Let’s say they go drill 3 wells in the W/2 of Sec 3 and 10. Same as they have permitted in the E/2.
Looking for analogies, lets say those wells are something like the nearby API #s 3001543499 and 3001543495. (Yes these are longer laterals, so we will bump those others up a bit to predict what these will make)
So when those 3 wells come online, they may make something like 80,000 barrels of oil and 400,000 mcf the first month (combined). You should own 20.5/640 * 1/8 = 0.4% of the revenue from them.
Let’s say after taxes and whatever you net $45 per barrel and $1.5/mcf…flat prices forever.
So month 1: (80,000 x $45 net + 400,000 x $1.5 net) * .004 = $17k to you. That seems pretty awesome, at that pace its an 18 month payout to $307k. Unfortunately they then go on a REAL steep decline, eventually flatten out, etc. I would think in about 2 years you would make 10 times what they made in the first month. So we are up to $170k of revenue. Over the next 20+ they would probably make about 150% of that same amount. I did the detailed math and I got $450k worth of revenue over 20 years for those 3 wells. They would still be making $500/mo or something.

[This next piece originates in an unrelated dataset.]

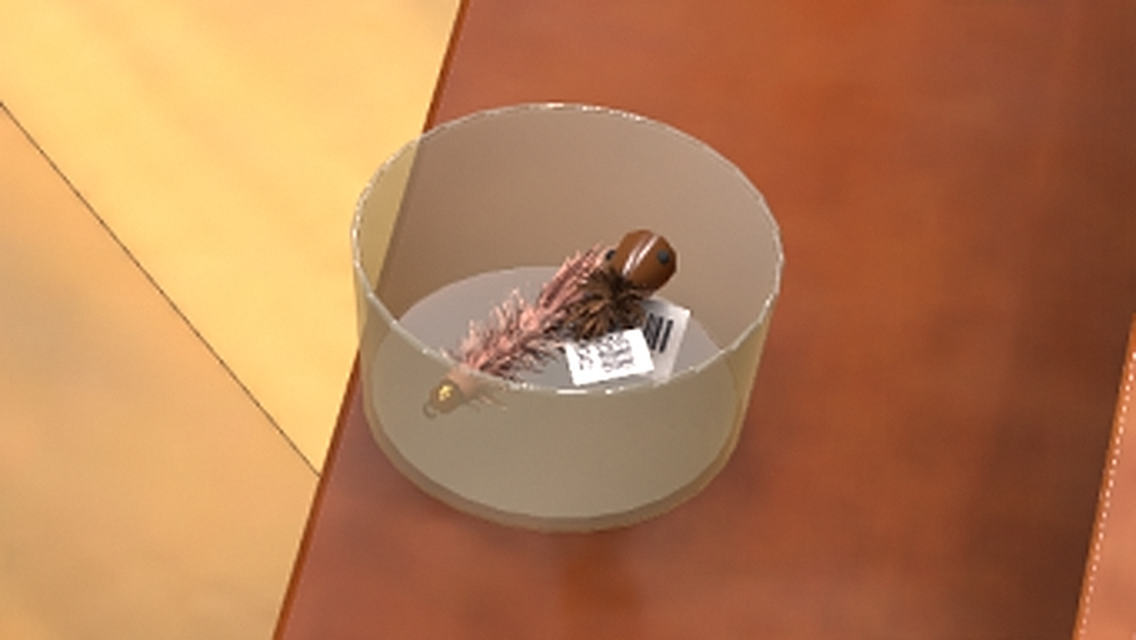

It’s more than $307k. If you just took 307k and invested it today in S&P at, what 9%, you would do better than that. And you will be paying income taxes as ordinary income on the royalty money, where you could cap gain or 1031 the sale.
In general, a pretty good well, happening in the next 2-3 years…on a 640 acre tract…is worth about $5k/nra at 10% discount rate. If you don’t know whether or not a well will get drilled, you probably want to risk future cash flows at a rate a lot higher than 10%. So, 3 wells that haven’t even been permitted yet are not IMO worth $15k/nra.
Now obviously the value of the acreage is in them drilling more than 3 wells. If for instance they drill 9-12 wells on your acreage than you are starting to see golden eggs. But will that happen? (I think it might) Will that happen soon? (No clue) What happens when you start discounting back cash flows from 10 years in the future at 9%? Or higher? Somebody paying $15k/nra for your acreage is banking on more wells. Some places they will get more wells, other places not. There are only X rigs running on Y acres in the Delaware, not everyplace can get more wells in a finite time period, but the buyer just needs to be right on average. Some hits, some misses. If nobody drills a well here for 5 years or so, somebody is gonna feel pretty sad about paying you $300k.
It just becomes a bird-in-hand vs bird-in-bush argument. If you are an individual with a single bush, sometimes it makes sense to de-risk things and cash out, IF the price makes sense.
This is probably more than you wanted to hear. Not sure if any of this makes sense or not, 50% of it makes sense to me and I wrote it.